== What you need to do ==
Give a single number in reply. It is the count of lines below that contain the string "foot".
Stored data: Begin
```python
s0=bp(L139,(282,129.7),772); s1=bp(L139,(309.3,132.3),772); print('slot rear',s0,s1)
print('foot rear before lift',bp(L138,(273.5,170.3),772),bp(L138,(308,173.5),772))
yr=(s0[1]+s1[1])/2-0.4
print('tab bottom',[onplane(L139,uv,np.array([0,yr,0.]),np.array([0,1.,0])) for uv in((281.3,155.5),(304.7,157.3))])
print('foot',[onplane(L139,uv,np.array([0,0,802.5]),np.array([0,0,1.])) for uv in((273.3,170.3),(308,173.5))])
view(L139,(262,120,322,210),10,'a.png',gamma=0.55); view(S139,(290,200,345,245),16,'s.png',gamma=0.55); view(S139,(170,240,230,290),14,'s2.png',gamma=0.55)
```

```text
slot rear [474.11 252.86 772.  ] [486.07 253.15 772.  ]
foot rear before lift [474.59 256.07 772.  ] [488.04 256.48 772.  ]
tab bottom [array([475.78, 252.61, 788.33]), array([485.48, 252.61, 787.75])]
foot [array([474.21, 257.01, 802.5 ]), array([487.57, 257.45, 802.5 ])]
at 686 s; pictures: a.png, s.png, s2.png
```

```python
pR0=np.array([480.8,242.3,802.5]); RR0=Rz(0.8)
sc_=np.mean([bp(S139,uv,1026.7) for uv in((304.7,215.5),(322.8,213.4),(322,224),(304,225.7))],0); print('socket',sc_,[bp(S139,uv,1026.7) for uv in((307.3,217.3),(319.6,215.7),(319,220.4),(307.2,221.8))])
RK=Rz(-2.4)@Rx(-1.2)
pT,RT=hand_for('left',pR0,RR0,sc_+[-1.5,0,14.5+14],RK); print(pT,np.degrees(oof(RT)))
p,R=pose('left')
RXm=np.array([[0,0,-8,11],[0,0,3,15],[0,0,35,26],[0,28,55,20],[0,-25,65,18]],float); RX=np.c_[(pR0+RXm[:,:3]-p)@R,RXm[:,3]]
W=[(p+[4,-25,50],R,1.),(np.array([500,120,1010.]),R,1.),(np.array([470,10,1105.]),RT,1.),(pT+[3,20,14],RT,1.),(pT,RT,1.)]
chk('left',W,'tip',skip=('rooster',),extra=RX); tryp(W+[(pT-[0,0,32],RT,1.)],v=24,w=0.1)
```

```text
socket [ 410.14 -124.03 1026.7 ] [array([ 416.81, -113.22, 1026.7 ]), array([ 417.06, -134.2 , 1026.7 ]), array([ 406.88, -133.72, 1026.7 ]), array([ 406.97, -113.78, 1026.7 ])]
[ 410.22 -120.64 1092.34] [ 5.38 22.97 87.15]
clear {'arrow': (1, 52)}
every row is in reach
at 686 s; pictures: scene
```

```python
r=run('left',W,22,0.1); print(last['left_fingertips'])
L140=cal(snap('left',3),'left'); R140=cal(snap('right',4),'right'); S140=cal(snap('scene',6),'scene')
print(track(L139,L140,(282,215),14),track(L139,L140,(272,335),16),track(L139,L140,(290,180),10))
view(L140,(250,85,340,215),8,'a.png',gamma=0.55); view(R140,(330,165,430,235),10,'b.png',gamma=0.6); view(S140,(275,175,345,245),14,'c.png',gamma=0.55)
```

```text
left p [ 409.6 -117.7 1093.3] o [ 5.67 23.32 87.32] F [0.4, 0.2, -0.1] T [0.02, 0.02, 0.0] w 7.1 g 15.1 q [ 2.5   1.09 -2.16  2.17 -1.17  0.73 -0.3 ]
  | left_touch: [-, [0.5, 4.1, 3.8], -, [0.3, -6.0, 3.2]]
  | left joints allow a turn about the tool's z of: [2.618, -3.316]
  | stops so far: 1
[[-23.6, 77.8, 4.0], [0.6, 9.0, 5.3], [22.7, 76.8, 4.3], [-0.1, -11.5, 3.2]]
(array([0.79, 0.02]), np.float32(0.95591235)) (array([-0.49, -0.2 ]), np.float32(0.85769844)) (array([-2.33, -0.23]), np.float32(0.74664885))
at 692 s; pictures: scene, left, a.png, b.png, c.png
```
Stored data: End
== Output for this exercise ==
4